Home Knowledge Major Developments in EU’s AI Regulatory Landscape

Major Developments in EU's AI Regulatory Landscape

The latest compromise text of the AI Act was voted on today by the leading parliamentary committees of the European Parliament.

They agreed to give the go ahead to the Parliament’s Compromise Text of the AI Act (Compromise Text), allowing for plenary adoption in a matter of weeks.

Some of the more noteworthy elements deal with the new application of the proposed AI Act to foundation models (such as ChatGpt, GPT4, Llama, etc).

Foundation Models

Foundation models are included in the Compromise Text and are defined as an AI model that is trained on broad data at scale, is designed for generality of output, and can be adapted to a wide range of distinctive tasks.

Copyright Implications

A hugely important development for copyright owners is that providers of generative AI foundation models (Providers) like Midjourney, Dall-E and ChatGPT must also:

  • comply with transparency obligations;
  • ensure safeguards against content generation in breach of EU law; and
  • document and make publicly available a detailed summary of the use of copyright-protected training data.
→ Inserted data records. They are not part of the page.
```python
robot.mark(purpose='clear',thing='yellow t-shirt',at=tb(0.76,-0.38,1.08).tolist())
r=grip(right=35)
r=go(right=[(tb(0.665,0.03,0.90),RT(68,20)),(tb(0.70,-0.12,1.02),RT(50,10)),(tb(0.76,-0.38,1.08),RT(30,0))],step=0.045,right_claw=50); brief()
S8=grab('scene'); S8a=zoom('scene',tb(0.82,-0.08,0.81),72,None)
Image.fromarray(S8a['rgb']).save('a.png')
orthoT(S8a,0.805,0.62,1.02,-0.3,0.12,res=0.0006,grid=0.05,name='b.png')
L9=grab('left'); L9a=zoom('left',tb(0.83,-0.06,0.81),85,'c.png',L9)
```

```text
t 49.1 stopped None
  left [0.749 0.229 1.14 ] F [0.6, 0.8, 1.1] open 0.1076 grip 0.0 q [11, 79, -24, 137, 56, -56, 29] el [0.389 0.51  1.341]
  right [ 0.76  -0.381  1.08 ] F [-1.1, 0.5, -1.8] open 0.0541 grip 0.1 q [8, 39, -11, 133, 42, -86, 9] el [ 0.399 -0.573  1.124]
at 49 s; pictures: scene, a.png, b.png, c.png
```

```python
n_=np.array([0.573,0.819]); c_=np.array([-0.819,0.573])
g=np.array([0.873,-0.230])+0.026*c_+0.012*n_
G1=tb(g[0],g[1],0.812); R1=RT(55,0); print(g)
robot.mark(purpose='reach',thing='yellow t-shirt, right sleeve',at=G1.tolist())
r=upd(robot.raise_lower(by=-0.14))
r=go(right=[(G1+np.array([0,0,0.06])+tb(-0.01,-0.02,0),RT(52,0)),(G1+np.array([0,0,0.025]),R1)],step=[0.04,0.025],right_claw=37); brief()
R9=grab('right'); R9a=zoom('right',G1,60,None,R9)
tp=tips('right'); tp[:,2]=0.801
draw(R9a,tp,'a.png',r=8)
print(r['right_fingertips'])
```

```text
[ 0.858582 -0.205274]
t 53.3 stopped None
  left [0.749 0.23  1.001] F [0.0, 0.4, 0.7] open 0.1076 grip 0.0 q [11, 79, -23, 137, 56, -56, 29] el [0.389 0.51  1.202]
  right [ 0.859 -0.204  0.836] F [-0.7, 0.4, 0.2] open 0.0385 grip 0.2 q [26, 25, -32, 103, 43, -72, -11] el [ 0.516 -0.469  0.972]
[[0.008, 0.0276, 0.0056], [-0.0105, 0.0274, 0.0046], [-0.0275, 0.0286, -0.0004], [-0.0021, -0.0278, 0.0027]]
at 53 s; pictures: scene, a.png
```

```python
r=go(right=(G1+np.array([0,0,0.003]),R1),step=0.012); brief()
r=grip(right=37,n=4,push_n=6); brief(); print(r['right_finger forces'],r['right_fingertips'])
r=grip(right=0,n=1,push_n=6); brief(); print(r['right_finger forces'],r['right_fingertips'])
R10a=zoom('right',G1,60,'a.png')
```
Foundation Model Obligations

Before releasing a foundation model, Providers must ensure compliance with the requirements of the Act and therefore must:

  • demonstrate risk identification, reduction, and mitigation in areas like health, safety, fundamental rights, environment, democracy, and rule of law throughout development using methods such as involving an independent expert;
  • use datasets with proper data governance measures, ensuring the examination of data sources for suitability, possible biases, and appropriate mitigation;
  • design and develop foundation models with appropriate levels of performance, predictability, interpretability, corrigibility, safety, and cybersecurity, assessed through methods such as independent expert involvement, documented analysis, and extensive testing during conceptualisation, design, and development;
  • create extensive technical documentation and instructions for use to enable downstream providers to comply with their obligations;
  • establish a quality management system to ensure and document compliance with the Article’s requirements and register the foundation model in the EU database; and
  • keep technical documentation available for national competent authorities for ten years after their foundation models are released.

Regulatory obligations

Under the Compromise Text, providers of high-risk AI systems must ensure that their high-risk AI systems are compliant with the requirements set out in the AI Act before placing them on the EU market or putting them into service.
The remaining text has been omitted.